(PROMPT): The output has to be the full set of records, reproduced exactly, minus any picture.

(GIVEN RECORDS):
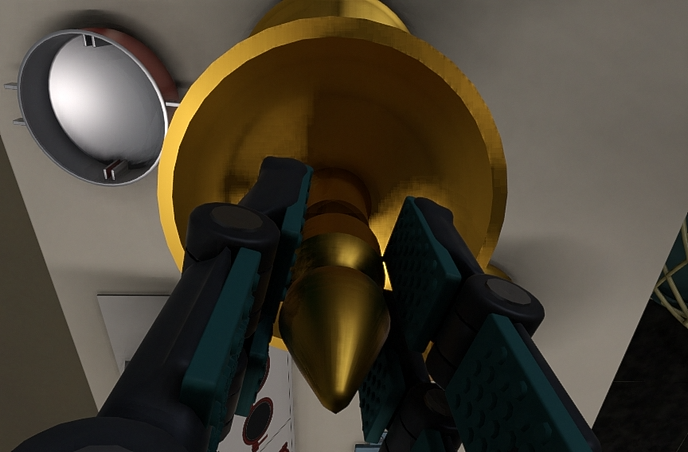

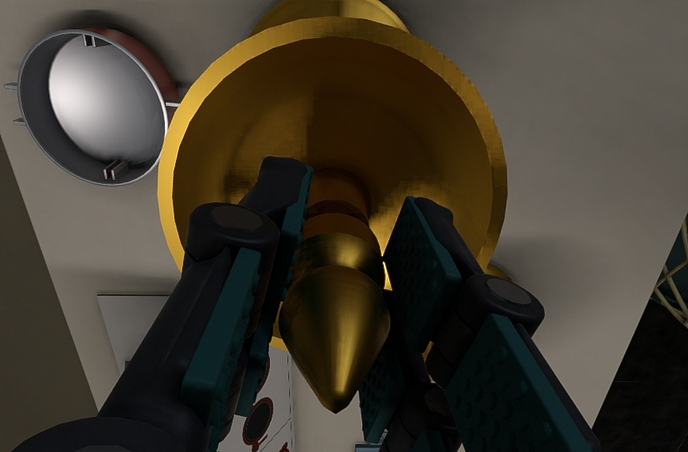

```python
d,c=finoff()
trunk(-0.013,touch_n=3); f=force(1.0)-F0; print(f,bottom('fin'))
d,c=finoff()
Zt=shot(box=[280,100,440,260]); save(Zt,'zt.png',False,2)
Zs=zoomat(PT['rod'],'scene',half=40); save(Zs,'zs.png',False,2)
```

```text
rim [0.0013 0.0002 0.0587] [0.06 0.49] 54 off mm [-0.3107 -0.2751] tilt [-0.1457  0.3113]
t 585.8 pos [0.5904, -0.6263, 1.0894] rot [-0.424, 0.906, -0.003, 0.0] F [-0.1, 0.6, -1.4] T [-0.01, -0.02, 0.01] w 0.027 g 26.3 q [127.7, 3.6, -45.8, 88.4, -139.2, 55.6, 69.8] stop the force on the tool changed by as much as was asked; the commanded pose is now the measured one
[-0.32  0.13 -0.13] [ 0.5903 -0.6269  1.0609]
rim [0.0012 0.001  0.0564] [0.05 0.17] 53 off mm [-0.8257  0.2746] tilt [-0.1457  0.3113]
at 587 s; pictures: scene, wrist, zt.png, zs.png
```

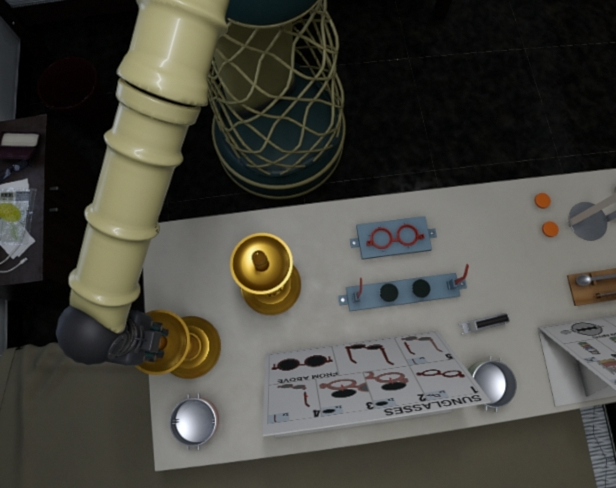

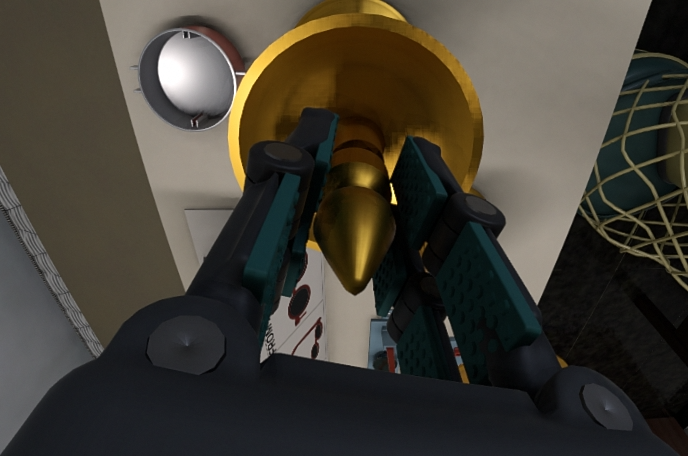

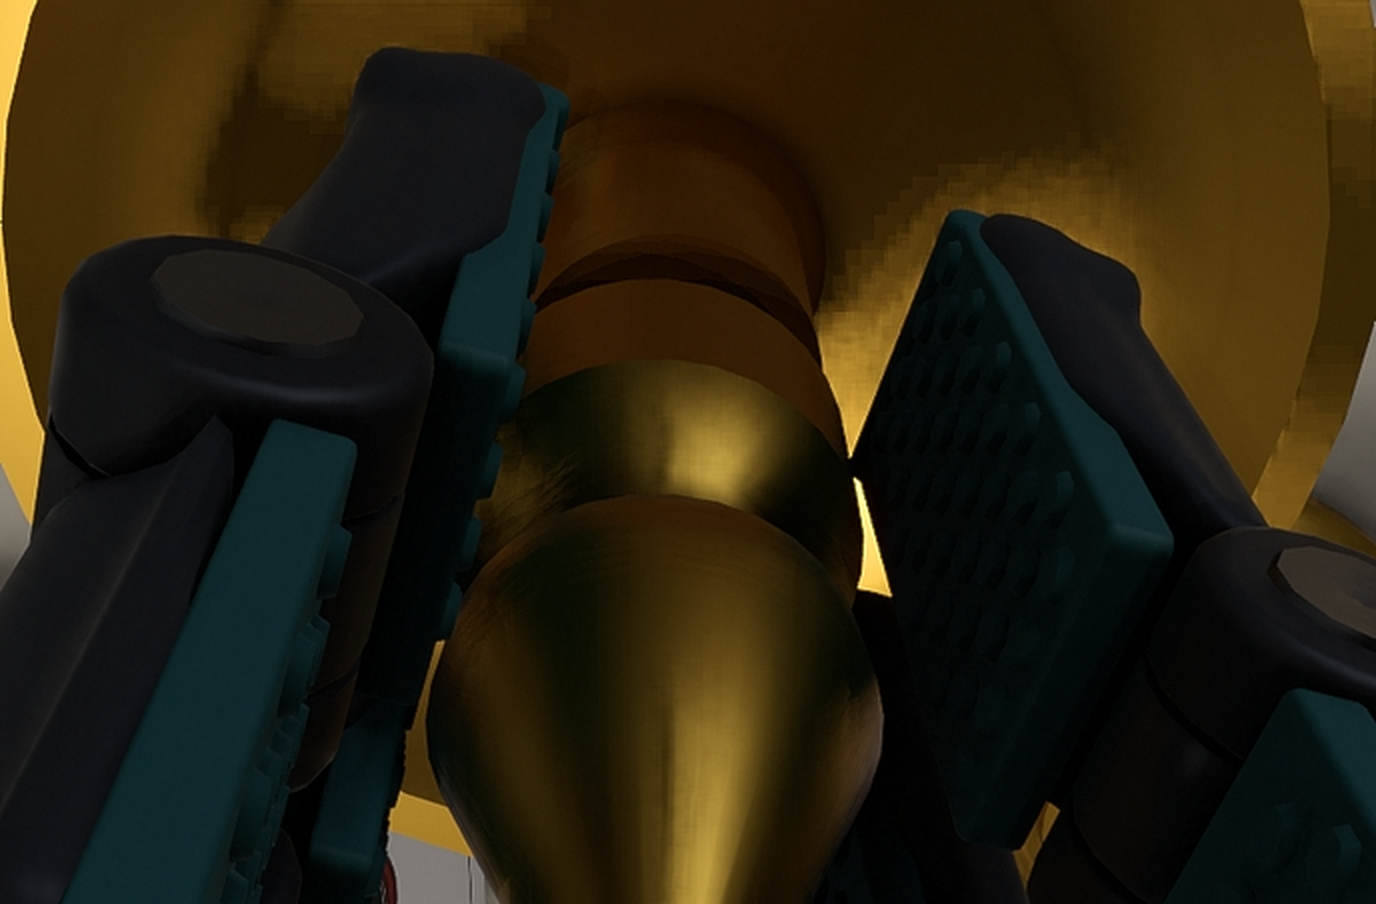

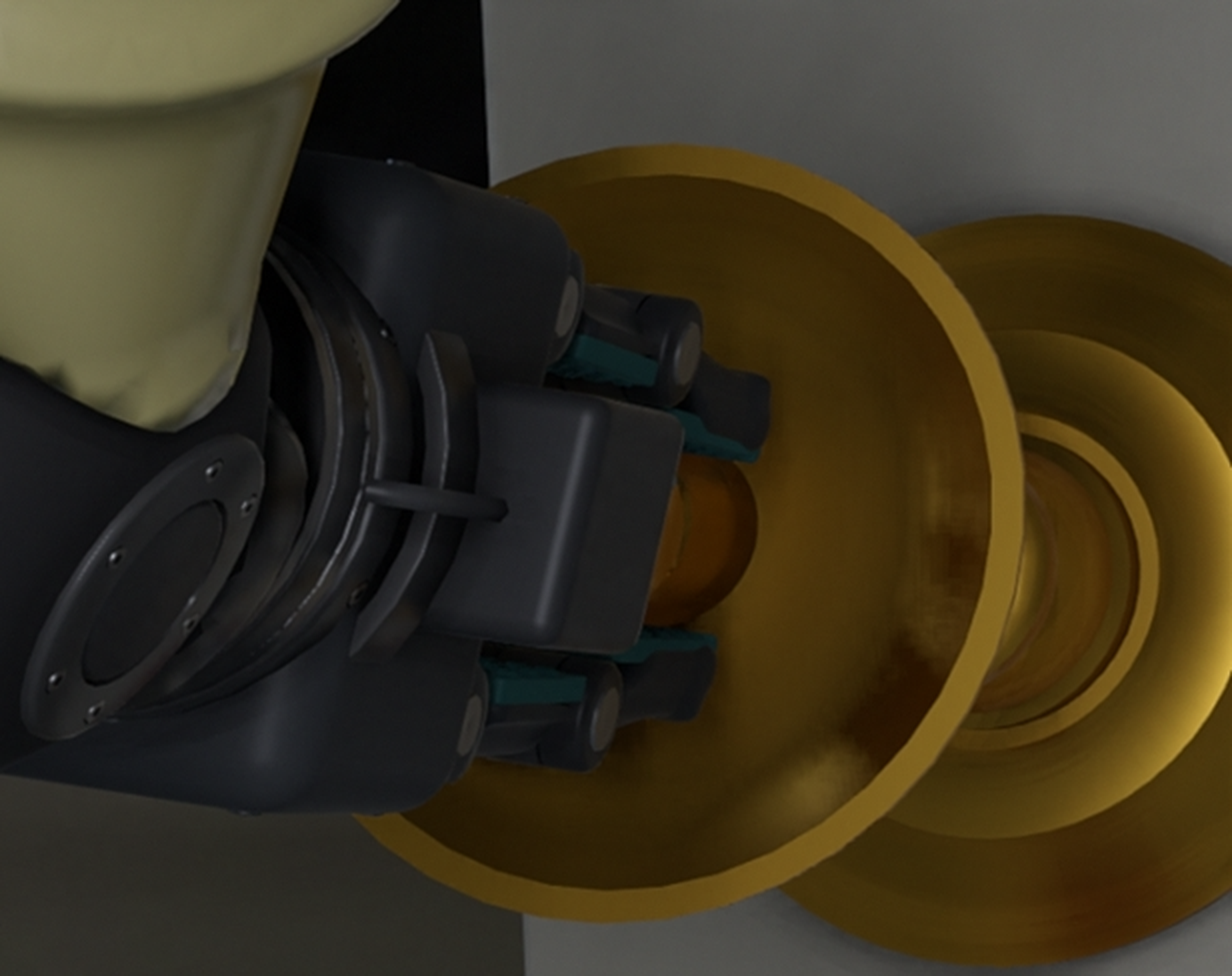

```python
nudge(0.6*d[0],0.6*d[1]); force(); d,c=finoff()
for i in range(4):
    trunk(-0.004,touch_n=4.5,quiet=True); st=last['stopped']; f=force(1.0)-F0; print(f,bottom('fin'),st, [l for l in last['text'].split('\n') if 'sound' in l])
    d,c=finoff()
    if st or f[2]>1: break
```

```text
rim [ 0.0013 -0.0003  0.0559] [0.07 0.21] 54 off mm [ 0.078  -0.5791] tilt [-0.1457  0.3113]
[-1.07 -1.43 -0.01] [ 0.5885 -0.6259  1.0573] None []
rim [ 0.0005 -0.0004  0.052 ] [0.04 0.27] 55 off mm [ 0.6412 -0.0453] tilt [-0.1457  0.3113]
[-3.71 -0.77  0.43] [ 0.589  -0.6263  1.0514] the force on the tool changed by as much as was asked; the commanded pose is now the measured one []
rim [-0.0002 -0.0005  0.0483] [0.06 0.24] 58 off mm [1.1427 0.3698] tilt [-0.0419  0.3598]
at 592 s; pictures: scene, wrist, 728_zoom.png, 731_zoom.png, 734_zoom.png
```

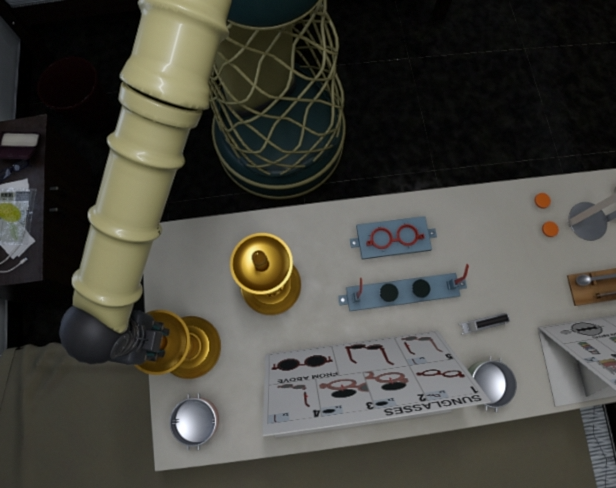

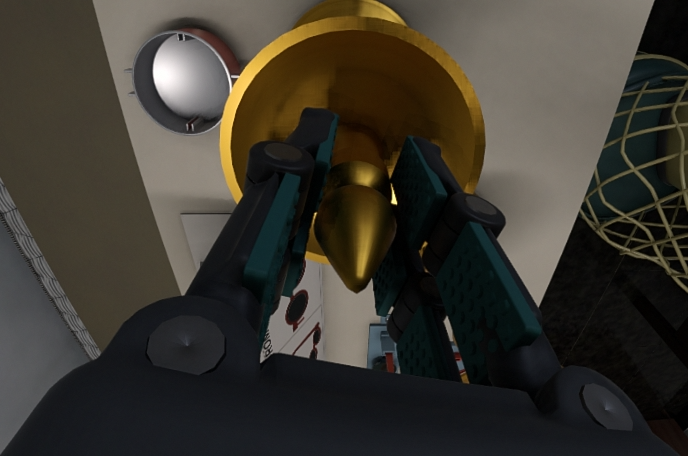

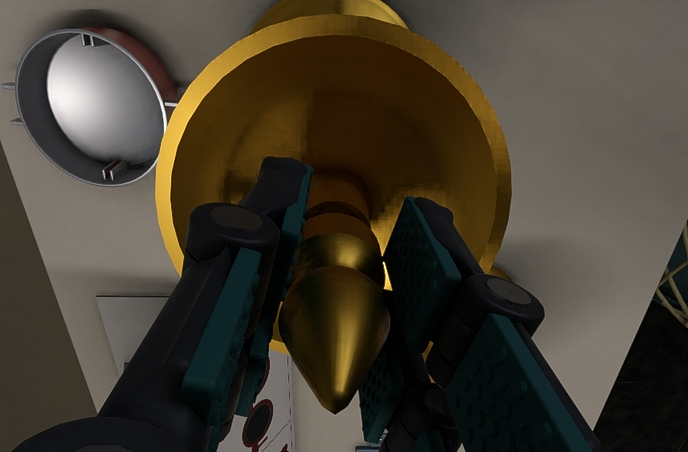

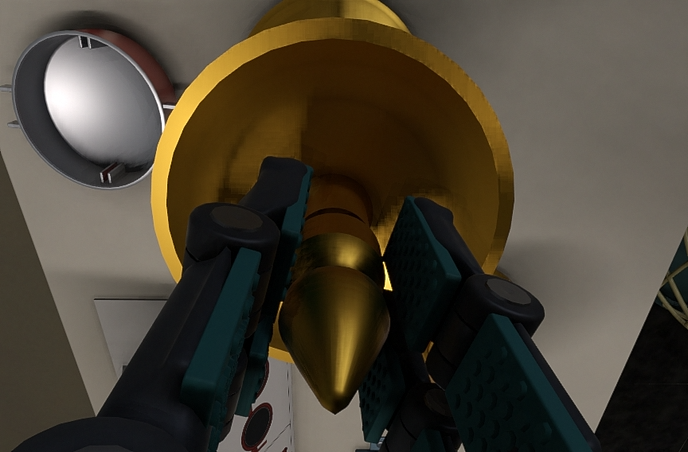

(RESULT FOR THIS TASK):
```python
d,c=finoff()
trunk(-0.013,touch_n=3); f=force(1.0)-F0; print(f,bottom('fin'))
d,c=finoff()
Zt=shot(box=[280,100,440,260]); save(Zt,'zt.png',False,2)
Zs=zoomat(PT['rod'],'scene',half=40); save(Zs,'zs.png',False,2)
```

```text
rim [0.0013 0.0002 0.0587] [0.06 0.49] 54 off mm [-0.3107 -0.2751] tilt [-0.1457  0.3113]
t 585.8 pos [0.5904, -0.6263, 1.0894] rot [-0.424, 0.906, -0.003, 0.0] F [-0.1, 0.6, -1.4] T [-0.01, -0.02, 0.01] w 0.027 g 26.3 q [127.7, 3.6, -45.8, 88.4, -139.2, 55.6, 69.8] stop the force on the tool changed by as much as was asked; the commanded pose is now the measured one
[-0.32  0.13 -0.13] [ 0.5903 -0.6269  1.0609]
rim [0.0012 0.001  0.0564] [0.05 0.17] 53 off mm [-0.8257  0.2746] tilt [-0.1457  0.3113]
at 587 s; pictures: scene, wrist, zt.png, zs.png
```





```python
nudge(0.6*d[0],0.6*d[1]); force(); d,c=finoff()
for i in range(4):
    trunk(-0.004,touch_n=4.5,quiet=True); st=last['stopped']; f=force(1.0)-F0; print(f,bottom('fin'),st, [l for l in last['text'].split('\n') if 'sound' in l])
    d,c=finoff()
    if st or f[2]>1: break
```

```text
rim [ 0.0013 -0.0003  0.0559] [0.07 0.21] 54 off mm [ 0.078  -0.5791] tilt [-0.1457  0.3113]
[-1.07 -1.43 -0.01] [ 0.5885 -0.6259  1.0573] None []
rim [ 0.0005 -0.0004  0.052 ] [0.04 0.27] 55 off mm [ 0.6412 -0.0453] tilt [-0.1457  0.3113]
[-3.71 -0.77  0.43] [ 0.589  -0.6263  1.0514] the force on the tool changed by as much as was asked; the commanded pose is now the measured one []
rim [-0.0002 -0.0005  0.0483] [0.06 0.24] 58 off mm [1.1427 0.3698] tilt [-0.0419  0.3598]
at 592 s; pictures: scene, wrist, 728_zoom.png, 731_zoom.png, 734_zoom.png
```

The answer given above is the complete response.